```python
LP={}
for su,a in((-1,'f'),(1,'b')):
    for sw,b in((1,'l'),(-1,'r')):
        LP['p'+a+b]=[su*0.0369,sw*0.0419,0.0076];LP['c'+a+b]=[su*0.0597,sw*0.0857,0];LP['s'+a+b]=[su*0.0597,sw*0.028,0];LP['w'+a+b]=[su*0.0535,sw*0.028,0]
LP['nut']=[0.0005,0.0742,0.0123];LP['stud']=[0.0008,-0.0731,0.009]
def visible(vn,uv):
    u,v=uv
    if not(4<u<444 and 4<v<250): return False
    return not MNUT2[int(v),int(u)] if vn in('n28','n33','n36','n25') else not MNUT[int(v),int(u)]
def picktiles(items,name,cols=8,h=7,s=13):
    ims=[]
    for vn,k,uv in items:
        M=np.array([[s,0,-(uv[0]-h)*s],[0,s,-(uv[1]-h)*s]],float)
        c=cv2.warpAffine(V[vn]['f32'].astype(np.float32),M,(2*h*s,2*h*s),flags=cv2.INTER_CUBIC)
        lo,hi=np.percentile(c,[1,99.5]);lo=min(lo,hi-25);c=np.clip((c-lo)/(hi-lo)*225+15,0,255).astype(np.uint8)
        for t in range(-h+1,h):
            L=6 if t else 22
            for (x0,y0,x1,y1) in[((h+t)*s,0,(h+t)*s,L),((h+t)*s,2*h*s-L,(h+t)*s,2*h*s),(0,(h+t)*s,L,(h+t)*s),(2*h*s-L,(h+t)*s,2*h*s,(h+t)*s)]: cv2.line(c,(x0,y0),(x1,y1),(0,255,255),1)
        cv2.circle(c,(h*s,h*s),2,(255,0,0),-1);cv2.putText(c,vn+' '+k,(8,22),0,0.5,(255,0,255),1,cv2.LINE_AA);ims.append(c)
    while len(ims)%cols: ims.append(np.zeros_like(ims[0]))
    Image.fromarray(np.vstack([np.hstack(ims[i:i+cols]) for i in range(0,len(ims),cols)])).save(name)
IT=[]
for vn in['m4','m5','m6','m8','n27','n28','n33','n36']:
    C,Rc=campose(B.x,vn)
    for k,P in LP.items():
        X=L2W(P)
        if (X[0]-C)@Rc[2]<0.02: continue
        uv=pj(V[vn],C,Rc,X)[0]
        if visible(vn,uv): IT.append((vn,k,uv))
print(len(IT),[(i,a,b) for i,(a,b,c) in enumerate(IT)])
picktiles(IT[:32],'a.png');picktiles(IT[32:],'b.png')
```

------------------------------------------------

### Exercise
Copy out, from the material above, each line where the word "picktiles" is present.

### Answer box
def picktiles(items,name,cols=8,h=7,s=13):
picktiles(IT[:32],'a.png');picktiles(IT[32:],'b.png')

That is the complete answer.